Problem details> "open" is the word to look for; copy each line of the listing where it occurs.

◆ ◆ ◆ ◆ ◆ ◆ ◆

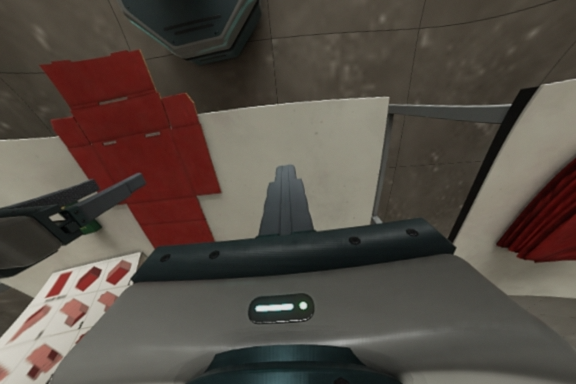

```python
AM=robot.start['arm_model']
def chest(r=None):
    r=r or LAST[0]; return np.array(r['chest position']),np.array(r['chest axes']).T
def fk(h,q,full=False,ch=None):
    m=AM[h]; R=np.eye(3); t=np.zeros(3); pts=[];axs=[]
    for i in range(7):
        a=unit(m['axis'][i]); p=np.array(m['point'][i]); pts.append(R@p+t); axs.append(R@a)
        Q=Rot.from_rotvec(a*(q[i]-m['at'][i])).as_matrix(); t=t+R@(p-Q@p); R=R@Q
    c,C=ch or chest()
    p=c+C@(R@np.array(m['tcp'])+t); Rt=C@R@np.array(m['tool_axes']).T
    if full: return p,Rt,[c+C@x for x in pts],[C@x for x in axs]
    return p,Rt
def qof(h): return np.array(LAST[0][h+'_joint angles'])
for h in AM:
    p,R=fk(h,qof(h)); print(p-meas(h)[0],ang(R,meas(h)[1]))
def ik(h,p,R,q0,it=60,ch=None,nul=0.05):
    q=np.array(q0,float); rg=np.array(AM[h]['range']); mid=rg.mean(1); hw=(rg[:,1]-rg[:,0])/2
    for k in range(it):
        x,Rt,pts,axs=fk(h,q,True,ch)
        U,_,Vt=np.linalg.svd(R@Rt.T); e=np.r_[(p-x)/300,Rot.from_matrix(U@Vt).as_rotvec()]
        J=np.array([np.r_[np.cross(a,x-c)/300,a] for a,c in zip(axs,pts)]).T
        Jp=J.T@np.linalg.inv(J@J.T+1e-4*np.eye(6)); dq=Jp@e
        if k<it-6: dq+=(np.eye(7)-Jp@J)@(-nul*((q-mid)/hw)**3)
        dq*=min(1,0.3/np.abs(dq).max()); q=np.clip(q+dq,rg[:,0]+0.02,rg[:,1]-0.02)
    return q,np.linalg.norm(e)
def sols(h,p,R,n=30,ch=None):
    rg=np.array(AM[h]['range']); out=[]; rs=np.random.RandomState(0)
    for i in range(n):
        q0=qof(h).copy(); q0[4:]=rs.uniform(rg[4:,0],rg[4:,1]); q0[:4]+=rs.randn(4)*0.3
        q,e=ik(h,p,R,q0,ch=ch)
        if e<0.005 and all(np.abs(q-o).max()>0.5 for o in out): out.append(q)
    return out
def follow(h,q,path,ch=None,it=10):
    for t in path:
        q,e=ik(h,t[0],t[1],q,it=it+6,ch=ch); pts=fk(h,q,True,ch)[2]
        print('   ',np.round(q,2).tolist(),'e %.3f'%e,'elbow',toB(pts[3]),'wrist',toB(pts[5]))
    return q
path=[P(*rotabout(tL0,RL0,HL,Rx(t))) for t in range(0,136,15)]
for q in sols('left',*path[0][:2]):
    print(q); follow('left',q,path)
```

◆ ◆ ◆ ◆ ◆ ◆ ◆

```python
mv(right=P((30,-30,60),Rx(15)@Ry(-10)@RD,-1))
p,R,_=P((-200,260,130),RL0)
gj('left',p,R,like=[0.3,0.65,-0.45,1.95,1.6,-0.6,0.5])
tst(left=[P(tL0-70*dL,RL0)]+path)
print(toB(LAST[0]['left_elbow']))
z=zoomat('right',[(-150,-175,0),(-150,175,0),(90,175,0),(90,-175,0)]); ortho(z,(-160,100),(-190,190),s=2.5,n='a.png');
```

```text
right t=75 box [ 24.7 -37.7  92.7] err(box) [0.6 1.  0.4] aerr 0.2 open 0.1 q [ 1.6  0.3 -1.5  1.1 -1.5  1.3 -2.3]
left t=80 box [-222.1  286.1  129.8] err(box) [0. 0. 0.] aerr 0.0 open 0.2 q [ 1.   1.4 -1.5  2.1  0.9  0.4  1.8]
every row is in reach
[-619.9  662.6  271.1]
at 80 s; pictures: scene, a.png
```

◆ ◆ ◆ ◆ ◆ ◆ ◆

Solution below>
right t=75 box [ 24.7 -37.7  92.7] err(box) [0.6 1.  0.4] aerr 0.2 open 0.1 q [ 1.6  0.3 -1.5  1.1 -1.5  1.3 -2.3]
left t=80 box [-222.1  286.1  129.8] err(box) [0. 0. 0.] aerr 0.0 open 0.2 q [ 1.   1.4 -1.5  2.1  0.9  0.4  1.8]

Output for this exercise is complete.